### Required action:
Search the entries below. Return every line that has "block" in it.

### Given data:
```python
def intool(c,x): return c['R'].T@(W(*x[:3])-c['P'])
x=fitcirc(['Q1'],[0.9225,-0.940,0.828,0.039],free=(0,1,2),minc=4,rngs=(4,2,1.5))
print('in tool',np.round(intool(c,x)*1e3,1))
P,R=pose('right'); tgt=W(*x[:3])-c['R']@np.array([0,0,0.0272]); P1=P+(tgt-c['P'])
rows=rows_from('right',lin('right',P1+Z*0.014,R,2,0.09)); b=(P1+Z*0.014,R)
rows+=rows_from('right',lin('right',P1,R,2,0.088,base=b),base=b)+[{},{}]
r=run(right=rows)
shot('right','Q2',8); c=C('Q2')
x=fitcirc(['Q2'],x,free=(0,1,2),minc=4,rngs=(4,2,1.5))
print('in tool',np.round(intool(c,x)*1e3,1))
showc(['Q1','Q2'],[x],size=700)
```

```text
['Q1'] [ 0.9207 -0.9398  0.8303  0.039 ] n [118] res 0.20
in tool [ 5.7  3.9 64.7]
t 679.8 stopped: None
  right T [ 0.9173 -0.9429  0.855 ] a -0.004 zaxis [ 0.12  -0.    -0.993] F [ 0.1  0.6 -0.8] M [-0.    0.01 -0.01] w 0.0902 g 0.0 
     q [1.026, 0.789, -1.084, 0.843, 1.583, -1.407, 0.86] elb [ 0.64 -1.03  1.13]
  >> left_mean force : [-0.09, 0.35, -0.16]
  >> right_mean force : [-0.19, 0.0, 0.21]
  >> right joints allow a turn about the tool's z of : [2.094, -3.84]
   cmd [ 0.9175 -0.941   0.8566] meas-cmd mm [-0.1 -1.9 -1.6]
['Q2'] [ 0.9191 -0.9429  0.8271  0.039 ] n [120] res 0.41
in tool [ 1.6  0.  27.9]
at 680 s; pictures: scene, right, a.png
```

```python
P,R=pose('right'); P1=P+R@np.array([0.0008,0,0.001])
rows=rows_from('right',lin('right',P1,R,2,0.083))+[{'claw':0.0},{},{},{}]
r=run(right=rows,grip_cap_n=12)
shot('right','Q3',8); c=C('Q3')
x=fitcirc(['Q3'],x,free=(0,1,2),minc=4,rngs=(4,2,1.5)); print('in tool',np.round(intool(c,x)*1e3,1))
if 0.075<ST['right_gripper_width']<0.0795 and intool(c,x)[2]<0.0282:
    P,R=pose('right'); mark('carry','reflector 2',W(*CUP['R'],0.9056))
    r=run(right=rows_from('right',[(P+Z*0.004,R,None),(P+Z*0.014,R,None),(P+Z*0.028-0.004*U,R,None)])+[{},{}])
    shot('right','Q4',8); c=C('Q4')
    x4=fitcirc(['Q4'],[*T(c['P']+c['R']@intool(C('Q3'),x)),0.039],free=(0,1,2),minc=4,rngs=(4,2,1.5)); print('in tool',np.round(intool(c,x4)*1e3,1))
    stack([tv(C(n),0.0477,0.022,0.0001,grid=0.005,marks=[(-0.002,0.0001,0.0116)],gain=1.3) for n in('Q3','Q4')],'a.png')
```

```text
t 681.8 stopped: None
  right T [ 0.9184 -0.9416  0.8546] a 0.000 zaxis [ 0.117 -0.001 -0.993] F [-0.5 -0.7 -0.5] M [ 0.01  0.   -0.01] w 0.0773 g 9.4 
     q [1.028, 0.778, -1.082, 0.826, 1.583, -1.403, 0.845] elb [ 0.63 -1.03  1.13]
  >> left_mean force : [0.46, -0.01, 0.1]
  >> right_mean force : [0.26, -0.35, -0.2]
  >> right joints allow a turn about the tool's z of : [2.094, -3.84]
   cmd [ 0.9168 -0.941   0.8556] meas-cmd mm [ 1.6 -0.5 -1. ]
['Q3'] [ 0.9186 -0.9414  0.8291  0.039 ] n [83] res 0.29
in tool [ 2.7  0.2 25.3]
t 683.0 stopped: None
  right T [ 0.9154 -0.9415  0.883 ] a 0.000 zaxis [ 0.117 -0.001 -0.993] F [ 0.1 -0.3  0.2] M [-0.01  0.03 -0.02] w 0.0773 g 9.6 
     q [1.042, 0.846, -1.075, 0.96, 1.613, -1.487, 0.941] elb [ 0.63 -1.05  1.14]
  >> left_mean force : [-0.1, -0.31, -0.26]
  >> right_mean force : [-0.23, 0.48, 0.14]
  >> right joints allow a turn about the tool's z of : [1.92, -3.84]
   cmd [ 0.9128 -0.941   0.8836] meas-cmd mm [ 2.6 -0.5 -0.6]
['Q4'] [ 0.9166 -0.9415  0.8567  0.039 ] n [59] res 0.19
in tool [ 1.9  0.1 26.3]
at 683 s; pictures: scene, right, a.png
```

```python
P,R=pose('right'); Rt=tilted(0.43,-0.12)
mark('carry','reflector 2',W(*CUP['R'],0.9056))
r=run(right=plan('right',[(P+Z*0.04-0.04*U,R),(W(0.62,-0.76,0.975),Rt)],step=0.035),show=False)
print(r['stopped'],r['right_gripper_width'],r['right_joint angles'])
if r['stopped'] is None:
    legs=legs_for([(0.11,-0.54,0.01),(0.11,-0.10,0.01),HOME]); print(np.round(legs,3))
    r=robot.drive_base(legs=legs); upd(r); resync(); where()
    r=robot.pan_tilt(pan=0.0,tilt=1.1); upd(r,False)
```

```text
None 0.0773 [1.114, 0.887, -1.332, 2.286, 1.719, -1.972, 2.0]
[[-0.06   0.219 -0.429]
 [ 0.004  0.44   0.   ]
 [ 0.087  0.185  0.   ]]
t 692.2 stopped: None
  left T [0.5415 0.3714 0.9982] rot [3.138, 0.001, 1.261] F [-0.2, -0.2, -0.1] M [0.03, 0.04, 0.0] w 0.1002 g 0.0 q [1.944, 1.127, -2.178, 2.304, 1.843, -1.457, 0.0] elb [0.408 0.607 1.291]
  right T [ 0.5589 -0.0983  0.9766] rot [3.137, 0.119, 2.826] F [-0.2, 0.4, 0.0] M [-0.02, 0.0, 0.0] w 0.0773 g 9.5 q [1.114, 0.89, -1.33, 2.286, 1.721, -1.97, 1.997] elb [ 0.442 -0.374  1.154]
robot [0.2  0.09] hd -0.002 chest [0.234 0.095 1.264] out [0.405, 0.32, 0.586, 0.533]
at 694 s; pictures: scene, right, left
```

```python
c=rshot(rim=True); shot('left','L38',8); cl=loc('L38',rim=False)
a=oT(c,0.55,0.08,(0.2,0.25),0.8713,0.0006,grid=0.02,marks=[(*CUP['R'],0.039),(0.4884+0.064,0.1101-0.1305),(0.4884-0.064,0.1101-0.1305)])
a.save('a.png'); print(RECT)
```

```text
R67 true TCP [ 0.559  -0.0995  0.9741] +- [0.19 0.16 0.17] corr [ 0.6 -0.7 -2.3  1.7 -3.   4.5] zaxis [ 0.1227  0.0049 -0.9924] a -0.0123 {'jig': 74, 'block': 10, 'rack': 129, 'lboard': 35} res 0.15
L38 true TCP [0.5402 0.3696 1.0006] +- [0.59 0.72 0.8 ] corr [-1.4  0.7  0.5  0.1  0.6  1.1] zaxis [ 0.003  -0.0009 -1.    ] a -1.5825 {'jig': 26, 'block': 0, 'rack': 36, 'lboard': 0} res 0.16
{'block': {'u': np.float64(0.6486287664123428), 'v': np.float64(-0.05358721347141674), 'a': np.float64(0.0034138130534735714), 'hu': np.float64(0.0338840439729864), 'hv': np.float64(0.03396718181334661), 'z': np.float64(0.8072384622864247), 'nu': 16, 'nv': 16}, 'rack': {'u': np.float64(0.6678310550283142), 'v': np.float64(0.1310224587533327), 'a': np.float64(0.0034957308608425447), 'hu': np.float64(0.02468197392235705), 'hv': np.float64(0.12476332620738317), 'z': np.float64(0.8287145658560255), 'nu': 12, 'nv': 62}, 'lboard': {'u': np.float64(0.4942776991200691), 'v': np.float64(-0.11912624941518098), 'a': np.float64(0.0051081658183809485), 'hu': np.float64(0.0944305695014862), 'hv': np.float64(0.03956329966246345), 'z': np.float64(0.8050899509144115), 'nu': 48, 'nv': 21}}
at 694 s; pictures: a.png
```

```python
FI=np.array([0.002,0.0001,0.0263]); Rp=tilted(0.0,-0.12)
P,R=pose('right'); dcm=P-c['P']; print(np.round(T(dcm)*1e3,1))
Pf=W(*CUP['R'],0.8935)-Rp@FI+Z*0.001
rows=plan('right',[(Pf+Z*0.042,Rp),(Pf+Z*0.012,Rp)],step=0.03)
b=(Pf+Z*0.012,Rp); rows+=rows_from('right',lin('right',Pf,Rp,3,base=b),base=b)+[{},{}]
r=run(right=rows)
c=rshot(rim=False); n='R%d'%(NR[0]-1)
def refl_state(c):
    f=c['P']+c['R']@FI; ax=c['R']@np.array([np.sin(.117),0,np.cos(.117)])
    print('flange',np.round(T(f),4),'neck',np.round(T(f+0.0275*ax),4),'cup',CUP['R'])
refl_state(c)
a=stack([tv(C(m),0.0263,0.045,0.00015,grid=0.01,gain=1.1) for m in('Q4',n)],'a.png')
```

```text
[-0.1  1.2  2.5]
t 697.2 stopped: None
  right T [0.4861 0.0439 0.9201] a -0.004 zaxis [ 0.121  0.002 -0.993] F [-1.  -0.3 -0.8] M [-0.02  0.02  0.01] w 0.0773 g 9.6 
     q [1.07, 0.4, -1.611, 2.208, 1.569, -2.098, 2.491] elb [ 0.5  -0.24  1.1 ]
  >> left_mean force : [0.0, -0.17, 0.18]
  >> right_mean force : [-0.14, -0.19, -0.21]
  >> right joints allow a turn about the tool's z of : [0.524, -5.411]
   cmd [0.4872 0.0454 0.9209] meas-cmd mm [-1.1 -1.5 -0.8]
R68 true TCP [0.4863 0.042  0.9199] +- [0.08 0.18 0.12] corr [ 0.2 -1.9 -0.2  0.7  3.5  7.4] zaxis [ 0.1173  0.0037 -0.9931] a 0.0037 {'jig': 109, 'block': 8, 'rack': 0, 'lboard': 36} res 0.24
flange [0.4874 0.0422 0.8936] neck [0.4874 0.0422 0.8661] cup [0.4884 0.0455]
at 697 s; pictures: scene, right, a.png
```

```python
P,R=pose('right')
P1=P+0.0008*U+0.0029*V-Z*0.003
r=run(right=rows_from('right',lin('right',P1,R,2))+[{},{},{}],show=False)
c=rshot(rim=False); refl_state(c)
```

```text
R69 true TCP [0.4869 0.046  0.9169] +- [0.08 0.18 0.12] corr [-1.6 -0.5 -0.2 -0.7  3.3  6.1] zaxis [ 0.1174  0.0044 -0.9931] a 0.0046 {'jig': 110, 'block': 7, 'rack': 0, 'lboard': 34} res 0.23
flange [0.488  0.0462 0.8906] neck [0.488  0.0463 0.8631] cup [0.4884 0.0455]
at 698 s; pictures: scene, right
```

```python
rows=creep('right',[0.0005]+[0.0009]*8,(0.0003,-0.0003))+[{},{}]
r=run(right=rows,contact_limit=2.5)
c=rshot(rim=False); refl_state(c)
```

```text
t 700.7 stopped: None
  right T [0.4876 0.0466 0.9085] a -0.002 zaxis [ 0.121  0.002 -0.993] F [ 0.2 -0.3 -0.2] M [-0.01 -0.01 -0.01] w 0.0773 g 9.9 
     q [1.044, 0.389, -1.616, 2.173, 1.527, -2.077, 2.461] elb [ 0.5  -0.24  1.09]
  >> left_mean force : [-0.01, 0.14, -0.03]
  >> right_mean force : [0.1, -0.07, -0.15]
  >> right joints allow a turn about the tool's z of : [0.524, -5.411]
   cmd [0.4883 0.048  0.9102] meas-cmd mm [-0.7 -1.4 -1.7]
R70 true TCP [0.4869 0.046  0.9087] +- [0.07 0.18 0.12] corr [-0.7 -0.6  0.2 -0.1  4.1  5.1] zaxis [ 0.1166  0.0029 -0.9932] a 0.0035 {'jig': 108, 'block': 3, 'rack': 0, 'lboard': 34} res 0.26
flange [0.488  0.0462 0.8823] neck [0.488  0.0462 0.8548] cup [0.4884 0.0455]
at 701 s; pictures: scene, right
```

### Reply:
R67 true TCP [ 0.559  -0.0995  0.9741] +- [0.19 0.16 0.17] corr [ 0.6 -0.7 -2.3  1.7 -3.   4.5] zaxis [ 0.1227  0.0049 -0.9924] a -0.0123 {'jig': 74, 'block': 10, 'rack': 129, 'lboard': 35} res 0.15
L38 true TCP [0.5402 0.3696 1.0006] +- [0.59 0.72 0.8 ] corr [-1.4  0.7  0.5  0.1  0.6  1.1] zaxis [ 0.003  -0.0009 -1.    ] a -1.5825 {'jig': 26, 'block': 0, 'rack': 36, 'lboard': 0} res 0.16
{'block': {'u': np.float64(0.6486287664123428), 'v': np.float64(-0.05358721347141674), 'a': np.float64(0.0034138130534735714), 'hu': np.float64(0.0338840439729864), 'hv': np.float64(0.03396718181334661), 'z': np.float64(0.8072384622864247), 'nu': 16, 'nv': 16}, 'rack': {'u': np.float64(0.6678310550283142), 'v': np.float64(0.1310224587533327), 'a': np.float64(0.0034957308608425447), 'hu': np.float64(0.02468197392235705), 'hv': np.float64(0.12476332620738317), 'z': np.float64(0.8287145658560255), 'nu': 12, 'nv': 62}, 'lboard': {'u': np.float64(0.4942776991200691), 'v': np.float64(-0.11912624941518098), 'a': np.float64(0.0051081658183809485), 'hu': np.float64(0.0944305695014862), 'hv': np.float64(0.03956329966246345), 'z': np.float64(0.8050899509144115), 'nu': 48, 'nv': 21}}
R68 true TCP [0.4863 0.042  0.9199] +- [0.08 0.18 0.12] corr [ 0.2 -1.9 -0.2  0.7  3.5  7.4] zaxis [ 0.1173  0.0037 -0.9931] a 0.0037 {'jig': 109, 'block': 8, 'rack': 0, 'lboard': 36} res 0.24
R69 true TCP [0.4869 0.046  0.9169] +- [0.08 0.18 0.12] corr [-1.6 -0.5 -0.2 -0.7  3.3  6.1] zaxis [ 0.1174  0.0044 -0.9931] a 0.0046 {'jig': 110, 'block': 7, 'rack': 0, 'lboard': 34} res 0.23
R70 true TCP [0.4869 0.046  0.9087] +- [0.07 0.18 0.12] corr [-0.7 -0.6  0.2 -0.1  4.1  5.1] zaxis [ 0.1166  0.0029 -0.9932] a 0.0035 {'jig': 108, 'block': 3, 'rack': 0, 'lboard': 34} res 0.26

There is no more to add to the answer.